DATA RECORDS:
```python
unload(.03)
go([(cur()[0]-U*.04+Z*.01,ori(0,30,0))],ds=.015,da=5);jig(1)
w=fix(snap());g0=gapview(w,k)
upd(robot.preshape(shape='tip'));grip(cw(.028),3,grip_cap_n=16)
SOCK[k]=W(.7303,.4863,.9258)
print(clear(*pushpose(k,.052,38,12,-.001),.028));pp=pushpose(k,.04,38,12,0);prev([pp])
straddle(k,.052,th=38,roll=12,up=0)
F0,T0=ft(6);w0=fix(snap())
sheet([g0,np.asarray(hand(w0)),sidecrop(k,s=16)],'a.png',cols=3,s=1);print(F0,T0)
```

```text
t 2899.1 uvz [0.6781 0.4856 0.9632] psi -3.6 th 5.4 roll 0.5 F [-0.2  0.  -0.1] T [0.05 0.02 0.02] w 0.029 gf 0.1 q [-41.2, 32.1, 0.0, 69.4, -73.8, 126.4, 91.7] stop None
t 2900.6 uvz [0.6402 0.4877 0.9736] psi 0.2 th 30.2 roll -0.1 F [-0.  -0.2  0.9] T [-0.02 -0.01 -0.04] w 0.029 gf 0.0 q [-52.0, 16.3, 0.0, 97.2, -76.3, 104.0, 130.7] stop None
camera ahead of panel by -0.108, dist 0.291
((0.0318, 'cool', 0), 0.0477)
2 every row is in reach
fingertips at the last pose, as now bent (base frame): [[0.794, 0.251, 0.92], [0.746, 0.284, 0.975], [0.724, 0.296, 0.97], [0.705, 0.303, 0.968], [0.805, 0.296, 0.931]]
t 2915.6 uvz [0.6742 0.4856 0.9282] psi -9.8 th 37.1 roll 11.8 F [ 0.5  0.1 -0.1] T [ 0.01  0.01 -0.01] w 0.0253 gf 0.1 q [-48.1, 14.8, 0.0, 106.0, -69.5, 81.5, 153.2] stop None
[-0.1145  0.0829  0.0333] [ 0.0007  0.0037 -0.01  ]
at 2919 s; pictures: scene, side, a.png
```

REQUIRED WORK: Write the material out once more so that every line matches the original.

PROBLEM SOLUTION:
```python
unload(.03)
go([(cur()[0]-U*.04+Z*.01,ori(0,30,0))],ds=.015,da=5);jig(1)
w=fix(snap());g0=gapview(w,k)
upd(robot.preshape(shape='tip'));grip(cw(.028),3,grip_cap_n=16)
SOCK[k]=W(.7303,.4863,.9258)
print(clear(*pushpose(k,.052,38,12,-.001),.028));pp=pushpose(k,.04,38,12,0);prev([pp])
straddle(k,.052,th=38,roll=12,up=0)
F0,T0=ft(6);w0=fix(snap())
sheet([g0,np.asarray(hand(w0)),sidecrop(k,s=16)],'a.png',cols=3,s=1);print(F0,T0)
```

```text
t 2899.1 uvz [0.6781 0.4856 0.9632] psi -3.6 th 5.4 roll 0.5 F [-0.2  0.  -0.1] T [0.05 0.02 0.02] w 0.029 gf 0.1 q [-41.2, 32.1, 0.0, 69.4, -73.8, 126.4, 91.7] stop None
t 2900.6 uvz [0.6402 0.4877 0.9736] psi 0.2 th 30.2 roll -0.1 F [-0.  -0.2  0.9] T [-0.02 -0.01 -0.04] w 0.029 gf 0.0 q [-52.0, 16.3, 0.0, 97.2, -76.3, 104.0, 130.7] stop None
camera ahead of panel by -0.108, dist 0.291
((0.0318, 'cool', 0), 0.0477)
2 every row is in reach
fingertips at the last pose, as now bent (base frame): [[0.794, 0.251, 0.92], [0.746, 0.284, 0.975], [0.724, 0.296, 0.97], [0.705, 0.303, 0.968], [0.805, 0.296, 0.931]]
t 2915.6 uvz [0.6742 0.4856 0.9282] psi -9.8 th 37.1 roll 11.8 F [ 0.5  0.1 -0.1] T [ 0.01  0.01 -0.01] w 0.0253 gf 0.1 q [-48.1, 14.8, 0.0, 106.0, -69.5, 81.5, 153.2] stop None
[-0.1145  0.0829  0.0333] [ 0.0007  0.0037 -0.01  ]
at 2919 s; pictures: scene, side, a.png
```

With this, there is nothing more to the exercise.